GK: Approximate Bayesian Computation¶
Approximate Bayesian Computation (ABC) is often useful when the likelihood is costly to compute. The generalized GK distribution [76] is a distribution defined by the inverse of its cumulative distribution function. It is therefore easy to sample from, but difficult to obtain analytical likelihood functions.
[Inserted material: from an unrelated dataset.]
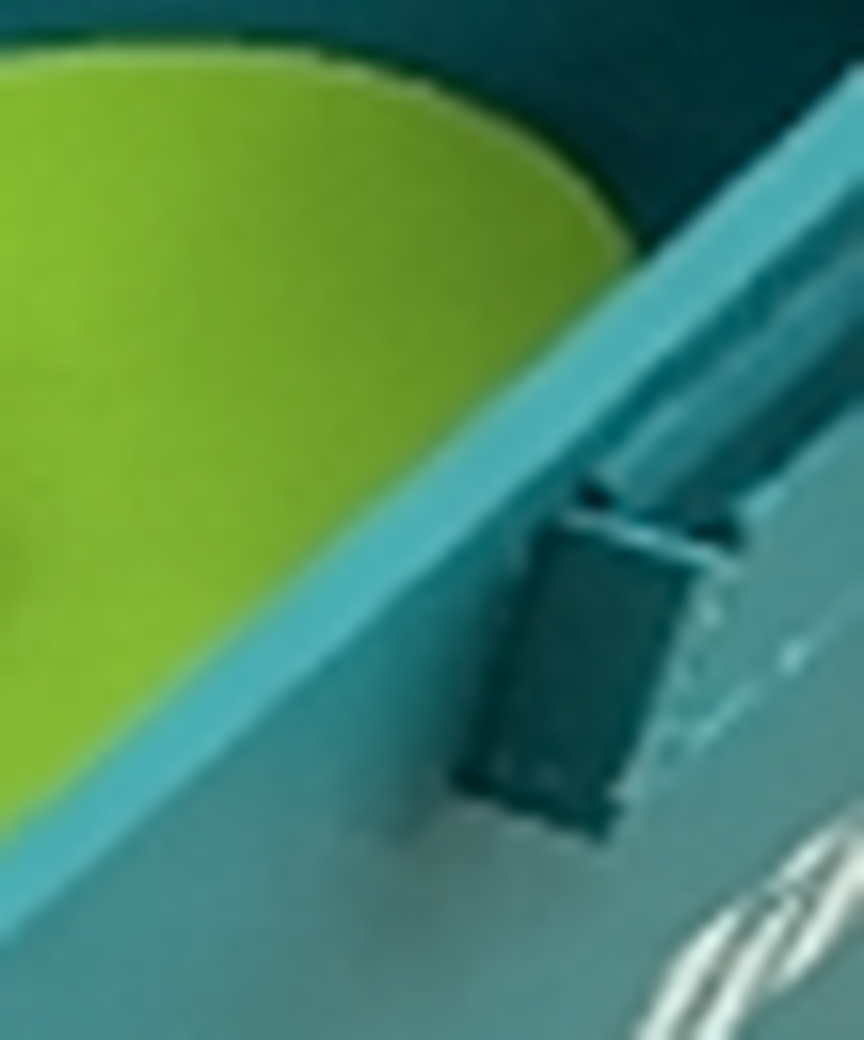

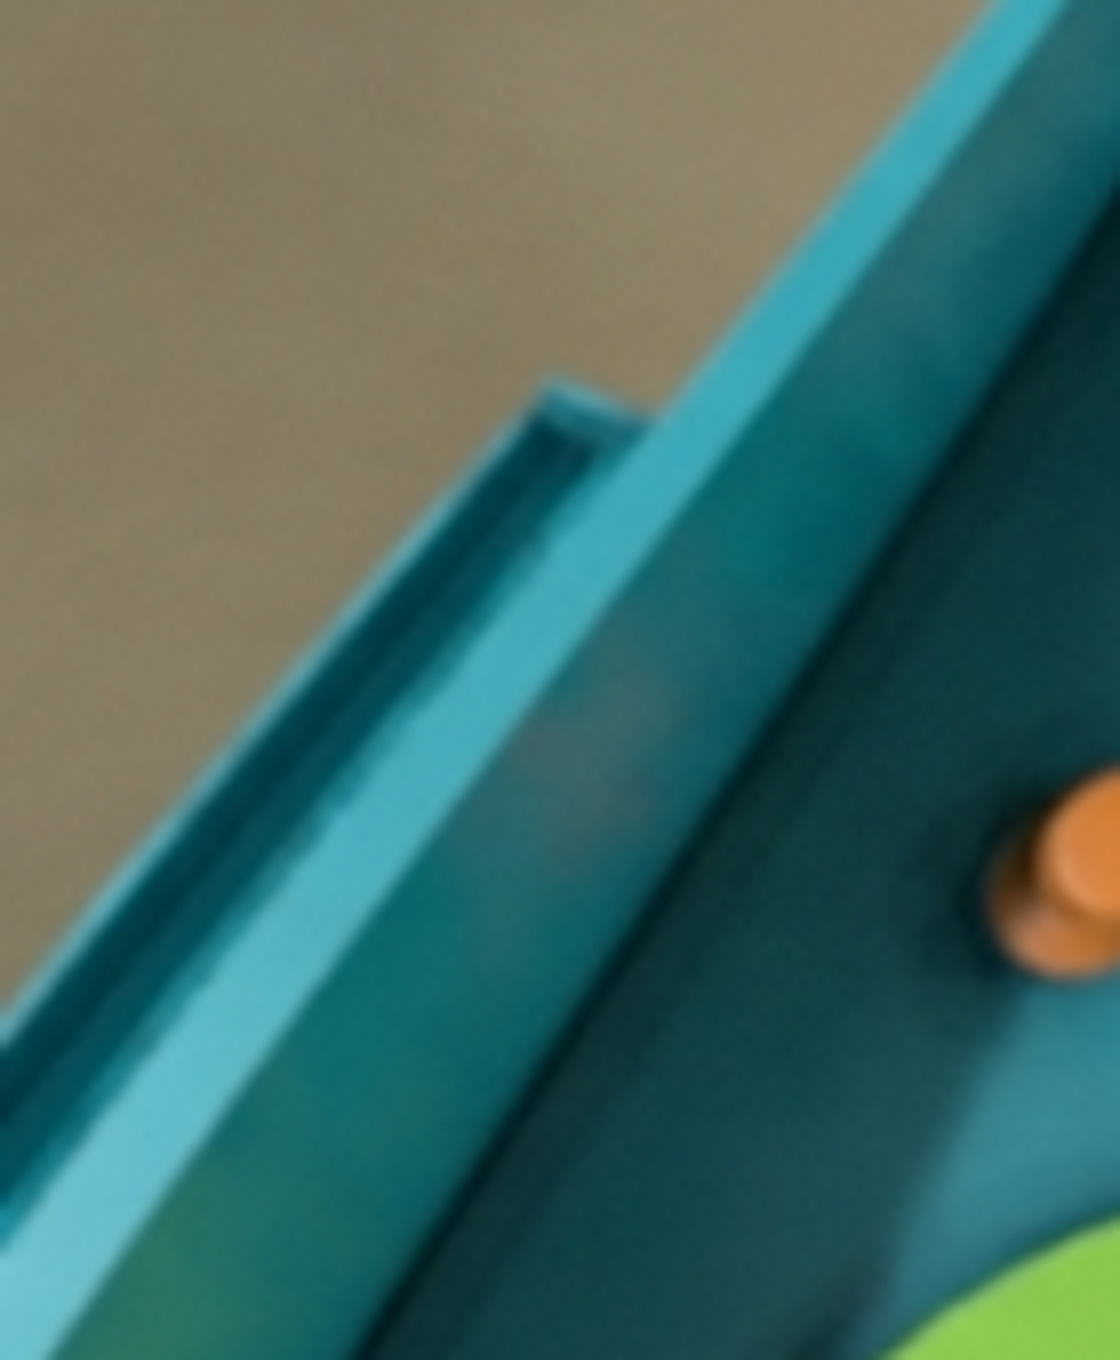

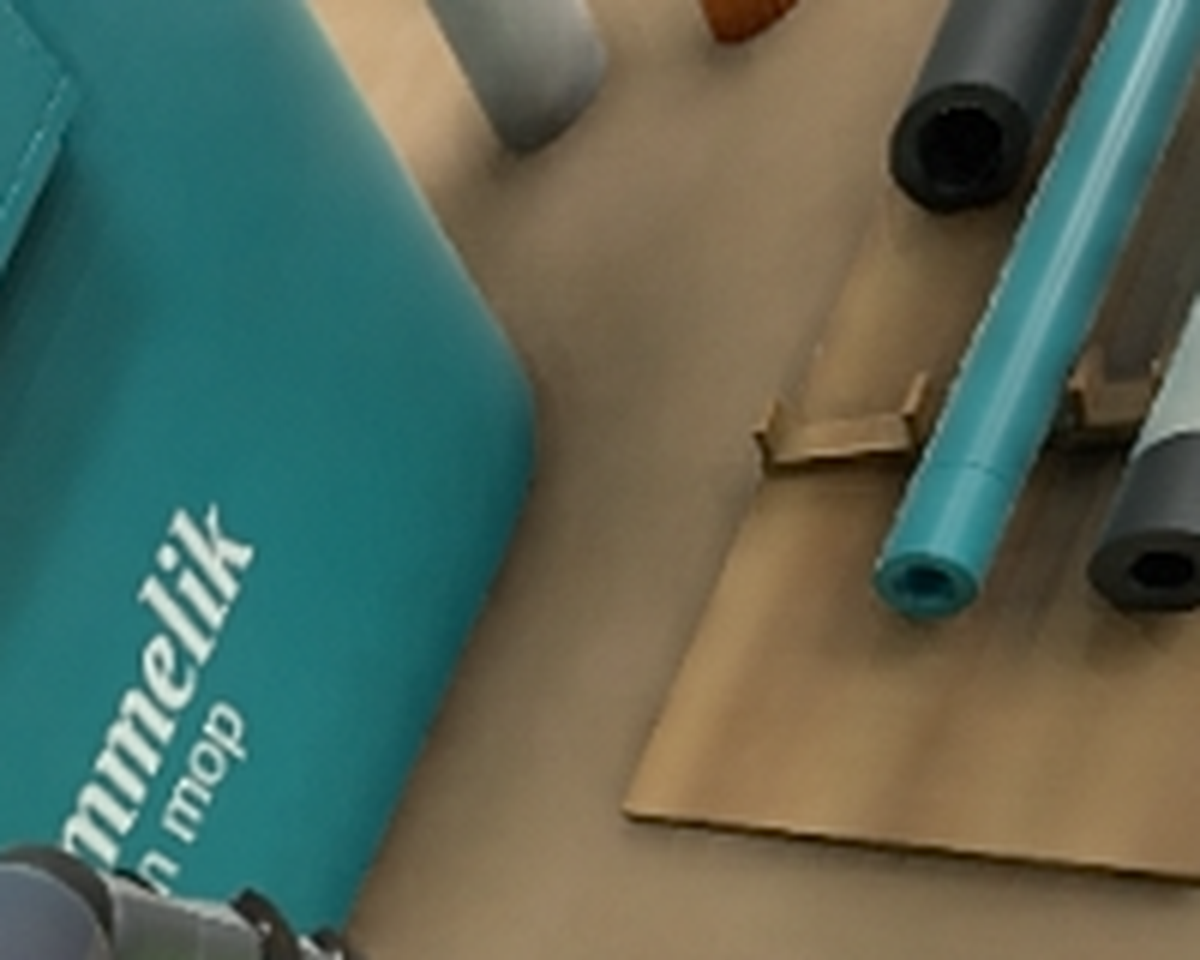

These properties make the GK distribution well suited for ABC. The following is a simulation study that mirrors [1].
Model¶
Analysis Program¶
using Mamba
@everywhere extensions = quote
using Distributions
import Distributions: location, scale, skewness, kurtosis, minimum, maximum,
quantile
immutable GK <: ContinuousUnivariateDistribution
A::Float64
B::Float64
g::Float64
k::Float64
c::Float64
function GK(A::Real, B::Real, g::Real, k::Real, c::Real)
## check args
0.0 <= c < 1.0 || throw(ArgumentError("c must be in [0, 1)"))
## create distribution
new(A, B, g, k, c)
end
GK(A::Real, B::Real, g::Real, k::Real) = GK(A, B, g, k, 0.8)
end
## Parameters
location(d::GK) = d.A
scale(d::GK) = d.B
skewness(d::GK) = d.g
kurtosis(d::GK) = d.k
asymmetry(d::GK) = d.c
minimum(d::GK) = -Inf
maximum(d::GK) = Inf
function quantile(d::GK, p::Float64)
z = quantile(Normal(), p)
z2gk(d, z)
end
function z2gk(d::GK, z::Float64)
term1 = exp(-skewness(d) * z)
term2 = (1.0 + asymmetry(d) * (1.0 - term1) / (1.0 + term1))
term3 = (1.0 + z^2)^kurtosis(d)
location(d) + scale(d) * z * term2 * term3
end
end
@everywhere eval(extensions)
d = GK(3, 1, 2, 0.5)
x = rand(d, 1000)
allingham = Dict{Symbol, Any}(
:x => x
)
model = Model(
x = Stochastic(1, (A, B, g, k) -> GK(A, B, g, k), false),
A = Stochastic(() -> Uniform(0, 10)),
B = Stochastic(() -> Uniform(0, 10)),
g = Stochastic(() -> Uniform(0, 10)),
k = Stochastic(() -> Uniform(0, 10))
)
inits = [
Dict{Symbol, Any}(:x => x, :A => 3.5, :B => 0.5,
:g => 2.0, :k => 0.5),
Dict{Symbol, Any}(:x => x, :A => median(x),
:B => sqrt(var(x)),
:g => 1.0, :k => 1.0),
Dict{Symbol, Any}(:x => x, :A => median(x),
:B => diff(quantile(x, [0.25, 0.75]))[1],
:g => mean((x - mean(x)).^3) / (var(x)^(3 / 2)),
:k => rand())
]
sigma1 = 0.05
sigma2 = 0.5
stats = x -> quantile(x, [0.1, 0.25, 0.5, 0.75, 0.9])
epsilon = 0.1
scheme = [ABC([:A, :B, :k],
sigma1, stats, epsilon, maxdraw=50, decay=0.75, randeps=true),
ABC(:g, sigma2, stats, epsilon, maxdraw=50, decay=0.75)]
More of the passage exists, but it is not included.